“Not your boss, just tell me he’s not your boss.” Sarah’s tone contains something: an accusation, but also titillation.
“My bosses are women, obviously. No man has ever been a boss at a cookbook publisher. He’s a temp,” she says, whispering it, not like it’s a swear word, like it’s a bad one: cancer, or holocaust.
“That’s a no-no, right?” Sarah says, suddenly herself.
“I don’t know,” Lauren says. “I think office romance sounds so 1960s. Kissing secretaries and all that. He seems nice.”
“Then what’s the problem, precisely?”
“I don’t know if fucking the temp is the way to climb the ladder, exactly.” Lauren coughs.
“If he’s a temp, stupid, that means temporary. It’s not for life. You’re an editor, not a justice of the Supreme Court.”
“I just have to time this right, I guess,” Lauren says, grateful for Sarah’s omission of her titular “associate.” “You know how terrible I am at keeping a secret.”

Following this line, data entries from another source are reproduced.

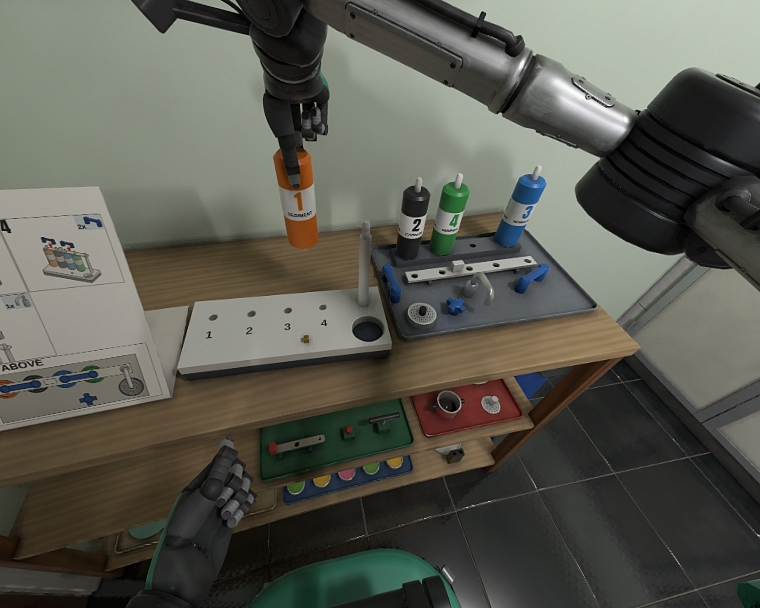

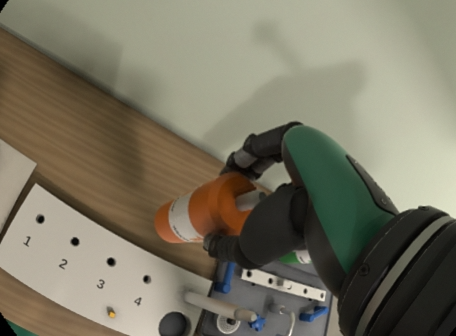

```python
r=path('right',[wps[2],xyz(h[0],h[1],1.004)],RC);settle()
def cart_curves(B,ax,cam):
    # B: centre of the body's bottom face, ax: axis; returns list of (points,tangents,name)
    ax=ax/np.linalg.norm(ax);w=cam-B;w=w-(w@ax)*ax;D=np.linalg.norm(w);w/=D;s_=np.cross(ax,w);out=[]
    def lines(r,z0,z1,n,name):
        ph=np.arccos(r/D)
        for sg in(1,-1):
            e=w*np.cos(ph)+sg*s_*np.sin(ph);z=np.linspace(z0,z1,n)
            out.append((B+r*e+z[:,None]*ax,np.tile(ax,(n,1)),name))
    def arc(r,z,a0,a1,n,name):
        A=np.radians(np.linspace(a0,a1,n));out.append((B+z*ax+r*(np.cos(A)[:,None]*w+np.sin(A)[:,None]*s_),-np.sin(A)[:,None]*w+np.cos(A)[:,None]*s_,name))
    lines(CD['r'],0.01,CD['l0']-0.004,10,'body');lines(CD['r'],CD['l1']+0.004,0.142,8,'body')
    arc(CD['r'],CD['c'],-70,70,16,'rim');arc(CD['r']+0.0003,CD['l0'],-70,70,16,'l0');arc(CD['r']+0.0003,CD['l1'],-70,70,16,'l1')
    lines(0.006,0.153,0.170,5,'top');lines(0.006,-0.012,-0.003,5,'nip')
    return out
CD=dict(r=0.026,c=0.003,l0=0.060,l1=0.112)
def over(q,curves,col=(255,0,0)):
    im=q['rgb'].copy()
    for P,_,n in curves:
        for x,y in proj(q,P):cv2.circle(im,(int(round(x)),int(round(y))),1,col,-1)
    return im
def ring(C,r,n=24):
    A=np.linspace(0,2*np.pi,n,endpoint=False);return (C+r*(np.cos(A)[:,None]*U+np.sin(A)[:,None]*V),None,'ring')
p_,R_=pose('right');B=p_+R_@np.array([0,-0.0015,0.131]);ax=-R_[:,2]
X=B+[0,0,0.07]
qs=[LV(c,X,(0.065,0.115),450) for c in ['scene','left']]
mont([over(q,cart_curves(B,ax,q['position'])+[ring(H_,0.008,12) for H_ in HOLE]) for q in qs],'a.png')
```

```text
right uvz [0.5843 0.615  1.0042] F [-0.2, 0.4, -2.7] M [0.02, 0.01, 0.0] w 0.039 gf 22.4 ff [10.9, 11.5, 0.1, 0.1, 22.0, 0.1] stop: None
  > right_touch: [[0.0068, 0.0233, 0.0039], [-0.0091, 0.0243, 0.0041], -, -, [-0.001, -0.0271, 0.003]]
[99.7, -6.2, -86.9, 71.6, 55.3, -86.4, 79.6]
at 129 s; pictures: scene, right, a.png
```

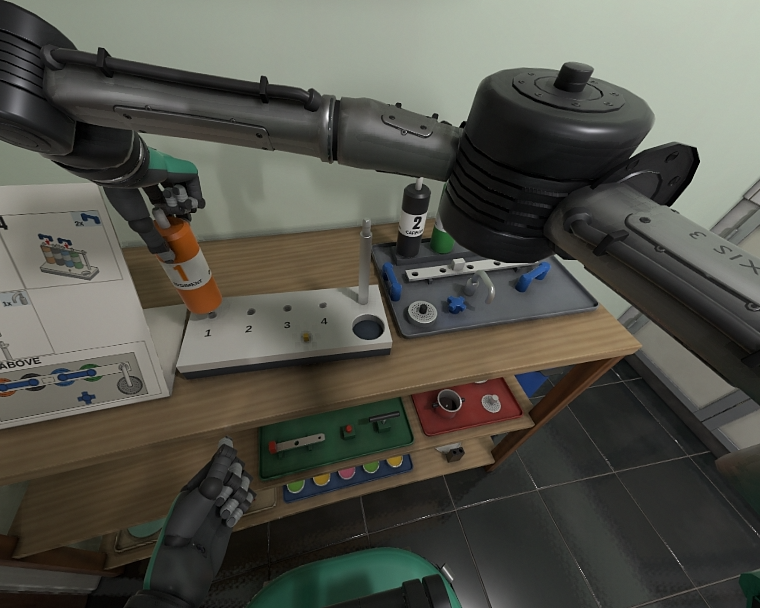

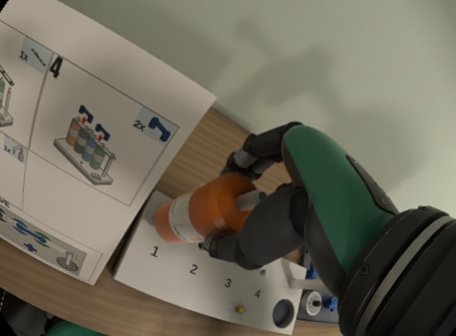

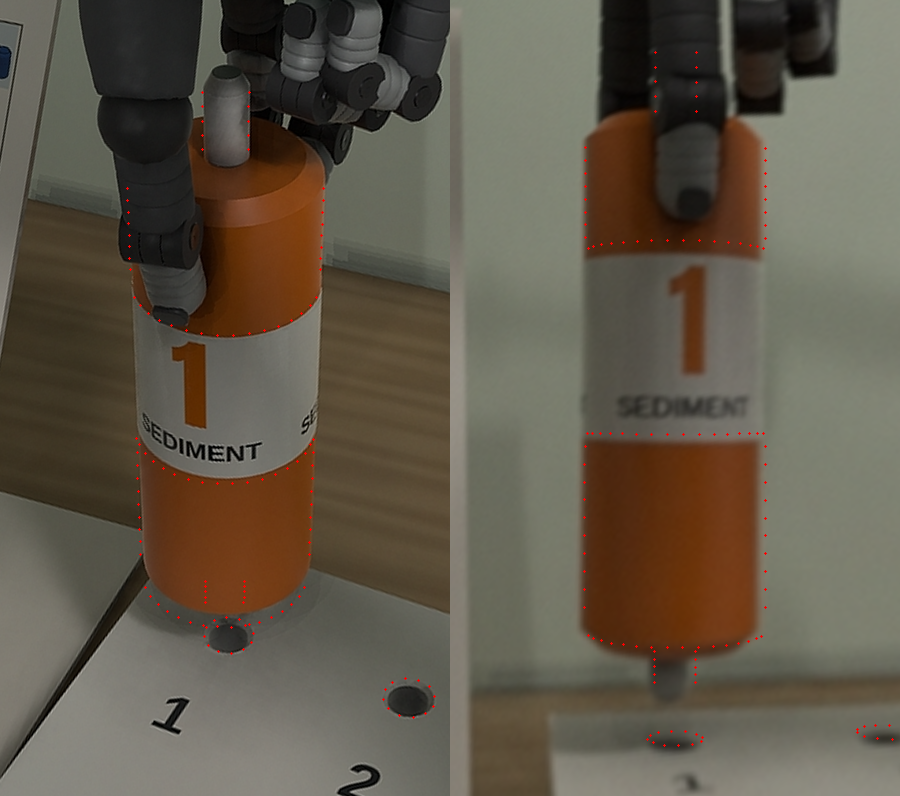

“Well, I don’t know, I don’t think you’ve ever kept one from me. But maybe you have and you’re secretly great at it? Anyway, just try a little discretion. Poker faces. Speaking of the Supreme Court, one of them is here tonight.”
“Which one?”
“Not one of the good ones.”
“Oh.” Lauren has long since learned there’s little point talking politics under this roof. It’s discussed, of course, but you don’t talk, you listen. Huck’s conservatism is so deeply felt he’s only ever bemused by dissent, and bemusement is the most infuriating response in any kind of conversation. He’s an asshole. “Forget I said anything. It’s nothing. He’s no one. He’s a temp.” Lauren’s temporarily forgotten what is real and what she imagined. She’s stoned. “I was distracted. Sorry for not calling. I was coming. I came. I’m here. Should we go downstairs?”
“Probably,” Sarah says.
In the distressingly pink—toilet, shower, tiles—bathroom, they find a toothbrush, reason it must be Sarah’s, and take turns with it, using a very old tube of Aquafresh that must be prodded and coaxed back into pliability but they figure is probably not poisonous. Sarah wets the corner of a towel, dabs at her eyes, then has to reapply her eye makeup. Lauren sniffs at the dozens of perfume bottles, almost every scent a memory. There’s a cologne they’d stolen from Huck, they thought it so outré to wear a man’s fragrance, something amber, in a bottle shaped like a lozenge, or a stone from a riverbed. She sprays a bit on her wrist, rubs the one against the other, dabs it in the general direction of her armpits, and behind her ears. Mint on her breath, musk on her breasts, she feels ready for the party. Forget the temp: Maybe she’ll meet a man, some ambitious, not-too-sycophantic sort with a very specific goal in life, like to be, say, the secretary of agriculture. You meet that sort of person at the kind of parties Huck and Lulu throw. She wouldn’t mind. She would be happy to be spared having to do anything herself. She could be a trophy wife, or she could have been. At thirty-two you’re not a trophy wife. You’re a plaque wife, a certificate-of-participation wife.
Sarah has freshened her breath but mangled her eyes. She’s got her shoes back on, adding three inches—in shoes her taste is unassailable. They’re sexy: pointed, aerodynamic, gleaming, expensive. They are shoes that make a commanding clack on the floor, shoes to be reckoned with, less shoes than an actual stage on which you can strut and preen and act the role of a woman who must be taken seriously.
“Did you see Mom and Papa yet?”
Lauren shakes her head. Sarah is gripping her arm as they walk down to the party. There’s no line for the second-floor powder room anymore. There’s music coming up from downstairs, and voices, and because it’s summer, the party will have spilled into the basement kitchen and out into the garden. Lulu likes a party where the guests gather in the kitchen; she doesn’t mind them seeing the hired waiters and the chef and only engages caterers who don’t mind being looked at, wielding skewers of satay while prestigious personages squeeze past, behind the stove and around the island and out the French doors. To Lulu, the effect is magic—it’s showmanship.
“God, you smell fantastic,” Sarah says, and they are in the foyer, and there’s Huck, grinning his grin, comfortable, knowing, holding his drink, and calling them girls, my girls, and they are that for a minute, girls again.
Huck is not very tall but seems massive; Huck is not fat but seems so. Huck’s natural tone of voice is loud, but because when he speaks, everyone else stops speaking to hear what he’s going to say, it seems he’s always shouting. That’s probably why he’s so successful, his ability to shut other people up simply by speaking.